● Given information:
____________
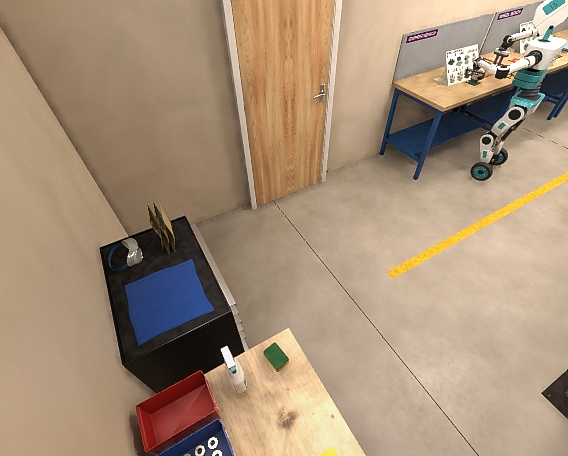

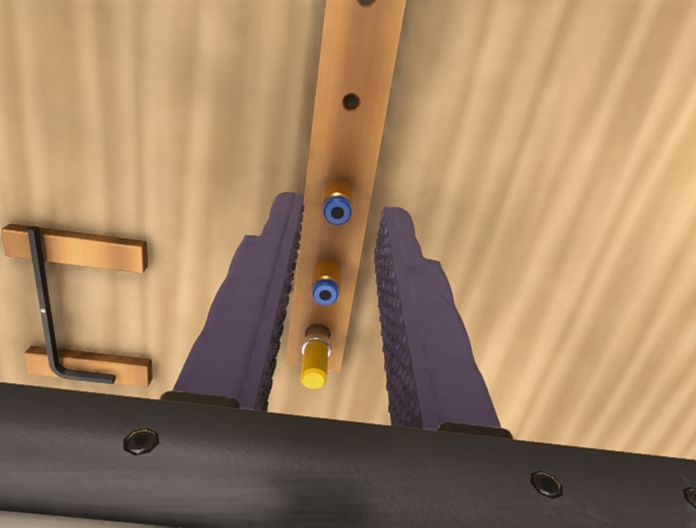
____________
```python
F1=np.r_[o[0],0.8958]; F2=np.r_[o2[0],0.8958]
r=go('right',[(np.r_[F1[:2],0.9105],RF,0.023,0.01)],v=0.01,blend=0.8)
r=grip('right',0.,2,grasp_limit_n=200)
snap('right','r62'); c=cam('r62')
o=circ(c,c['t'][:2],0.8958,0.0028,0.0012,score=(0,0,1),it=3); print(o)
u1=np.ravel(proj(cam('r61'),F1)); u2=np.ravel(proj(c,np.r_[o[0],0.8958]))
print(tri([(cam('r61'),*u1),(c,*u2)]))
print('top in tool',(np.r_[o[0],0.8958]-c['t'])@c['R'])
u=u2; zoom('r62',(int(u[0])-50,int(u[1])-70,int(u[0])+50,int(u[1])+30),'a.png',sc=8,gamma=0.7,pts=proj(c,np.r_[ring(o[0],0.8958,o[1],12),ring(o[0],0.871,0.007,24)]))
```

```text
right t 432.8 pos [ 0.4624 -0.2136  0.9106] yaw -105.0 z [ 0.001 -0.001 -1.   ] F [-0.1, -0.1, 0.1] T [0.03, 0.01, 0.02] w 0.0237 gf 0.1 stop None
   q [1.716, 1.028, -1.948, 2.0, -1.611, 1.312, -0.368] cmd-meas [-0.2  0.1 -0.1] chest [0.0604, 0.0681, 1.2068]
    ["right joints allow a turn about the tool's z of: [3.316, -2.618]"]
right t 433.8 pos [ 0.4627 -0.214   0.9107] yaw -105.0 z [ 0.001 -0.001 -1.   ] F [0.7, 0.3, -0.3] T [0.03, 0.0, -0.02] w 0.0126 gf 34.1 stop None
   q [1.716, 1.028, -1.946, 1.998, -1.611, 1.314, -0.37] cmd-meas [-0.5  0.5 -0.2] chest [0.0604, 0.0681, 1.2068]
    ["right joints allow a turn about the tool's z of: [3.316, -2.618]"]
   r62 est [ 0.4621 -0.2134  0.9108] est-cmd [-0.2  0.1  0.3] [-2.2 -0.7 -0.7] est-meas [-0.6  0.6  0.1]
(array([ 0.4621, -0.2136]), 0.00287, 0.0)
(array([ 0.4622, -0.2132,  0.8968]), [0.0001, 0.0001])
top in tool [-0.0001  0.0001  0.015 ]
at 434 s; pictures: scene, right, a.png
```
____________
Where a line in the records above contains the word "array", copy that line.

(array([ 0.4621, -0.2136]), 0.00287, 0.0)
(array([ 0.4622, -0.2132,  0.8968]), [0.0001, 0.0001])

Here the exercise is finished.